For example, consider the case when $g$ is a symmetric covariant 2-tensor on $N$, i.e., $g$ is a Riemannian metric on $N$. Then the pullback $\varphi^{*}g$ becomes a Riemannian metric on $M$ defined on vector fields $X, Y \in \chi\left(M\right)$ by $$ \varphi^{*}g \left(X, Y\right) := g\left(\varphi_{*}X, \varphi_{*}Y\right). $$ Note that from the symmetry of $g$ on $N$ it follows that \begin{align*} \varphi^{*}g \left(X, Y\right) &= g\left(\varphi_{*}X, \varphi_{*}Y\right)\\ &=g\left(\varphi_{*}Y, \varphi_{*}X\right)\\ &=\varphi^{*}g\left(Y, X\right). \end{align*}

And more to the point of your question, this implies that the symmetric or anti-symmetric properties of a covariant k-tensor are preserved under Lie derivatives.

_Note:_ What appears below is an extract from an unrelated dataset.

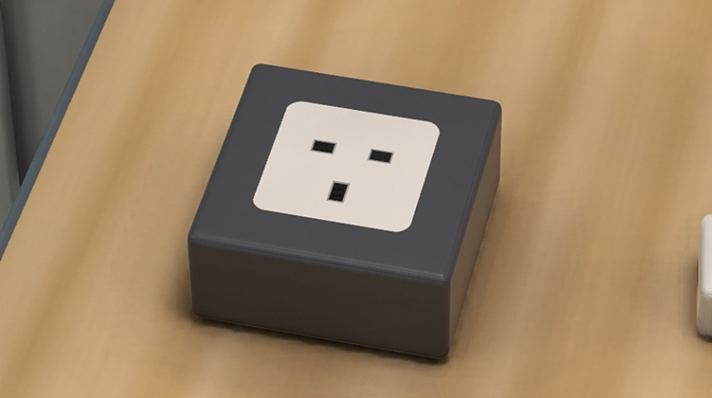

For example, suppose now that $g$ is a symmetric covariant $k$-tensor on $M$, that $X$ is a vector field on $M$, and $\psi_{t}$ is the flow of $X$ (i.e., the one-parameter family of diffeomorphisms of $M$ generated by $X$).

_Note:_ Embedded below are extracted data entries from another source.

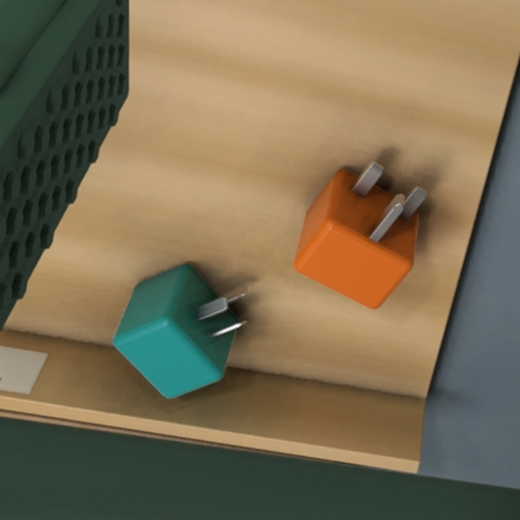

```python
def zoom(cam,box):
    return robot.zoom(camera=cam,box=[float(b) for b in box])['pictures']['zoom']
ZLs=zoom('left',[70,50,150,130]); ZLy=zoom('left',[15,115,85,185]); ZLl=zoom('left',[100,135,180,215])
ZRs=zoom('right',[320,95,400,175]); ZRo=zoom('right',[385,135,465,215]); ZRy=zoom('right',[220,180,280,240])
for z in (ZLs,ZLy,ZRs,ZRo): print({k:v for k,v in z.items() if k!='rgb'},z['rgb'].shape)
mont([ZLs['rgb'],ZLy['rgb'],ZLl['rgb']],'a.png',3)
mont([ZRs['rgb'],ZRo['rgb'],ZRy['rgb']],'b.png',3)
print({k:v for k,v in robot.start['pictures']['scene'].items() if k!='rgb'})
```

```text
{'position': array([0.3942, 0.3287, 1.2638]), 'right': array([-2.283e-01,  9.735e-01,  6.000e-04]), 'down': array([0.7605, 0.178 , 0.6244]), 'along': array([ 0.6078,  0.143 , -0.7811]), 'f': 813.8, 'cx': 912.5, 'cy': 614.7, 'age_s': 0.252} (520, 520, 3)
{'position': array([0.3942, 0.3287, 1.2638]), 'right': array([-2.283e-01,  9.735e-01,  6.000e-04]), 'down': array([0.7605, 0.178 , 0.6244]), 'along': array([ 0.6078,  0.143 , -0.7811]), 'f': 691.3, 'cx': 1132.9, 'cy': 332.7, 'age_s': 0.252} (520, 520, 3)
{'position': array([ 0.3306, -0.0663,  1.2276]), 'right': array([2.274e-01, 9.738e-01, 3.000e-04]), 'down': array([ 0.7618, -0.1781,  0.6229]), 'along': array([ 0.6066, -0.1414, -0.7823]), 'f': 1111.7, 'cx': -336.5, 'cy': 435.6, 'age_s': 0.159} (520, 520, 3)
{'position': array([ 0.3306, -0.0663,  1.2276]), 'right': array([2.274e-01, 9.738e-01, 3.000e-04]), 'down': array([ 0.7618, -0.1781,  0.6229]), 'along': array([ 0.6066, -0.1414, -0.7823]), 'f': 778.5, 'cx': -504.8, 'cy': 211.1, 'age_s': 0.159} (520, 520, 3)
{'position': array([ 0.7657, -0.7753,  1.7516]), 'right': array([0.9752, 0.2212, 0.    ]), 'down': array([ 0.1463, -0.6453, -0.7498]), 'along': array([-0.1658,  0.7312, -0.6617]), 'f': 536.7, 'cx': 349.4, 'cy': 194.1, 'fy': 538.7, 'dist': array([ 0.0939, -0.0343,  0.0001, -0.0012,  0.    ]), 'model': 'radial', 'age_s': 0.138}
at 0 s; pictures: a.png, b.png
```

Then by definition we have that the Lie derivative of $g$ at a point $p \in M$ in the direction of $X$ is $$ \left(\mathcal{L}_{X}g\right)_{p} = \lim\limits_{t \to 0} \frac{\left(\psi^{*}_{t}\right)_{p}\left(g_{\psi_{t}\left(p\right)}\right) - g_{p}}{t}. $$

The numerator of the above expression is merely the difference between the pullback of the symmetric tensor $g$ at $\psi_{t}(p)$ to $p$ and the symmetric tensor $g$ at $p$. But since pullbacks of diffeomorphisms preserve symmetry properties of tensors, the numerator is the difference between symmetric tensors at $p \in M$ and is thus symmetric. The resulting Lie derivative will thus be symmetric as well.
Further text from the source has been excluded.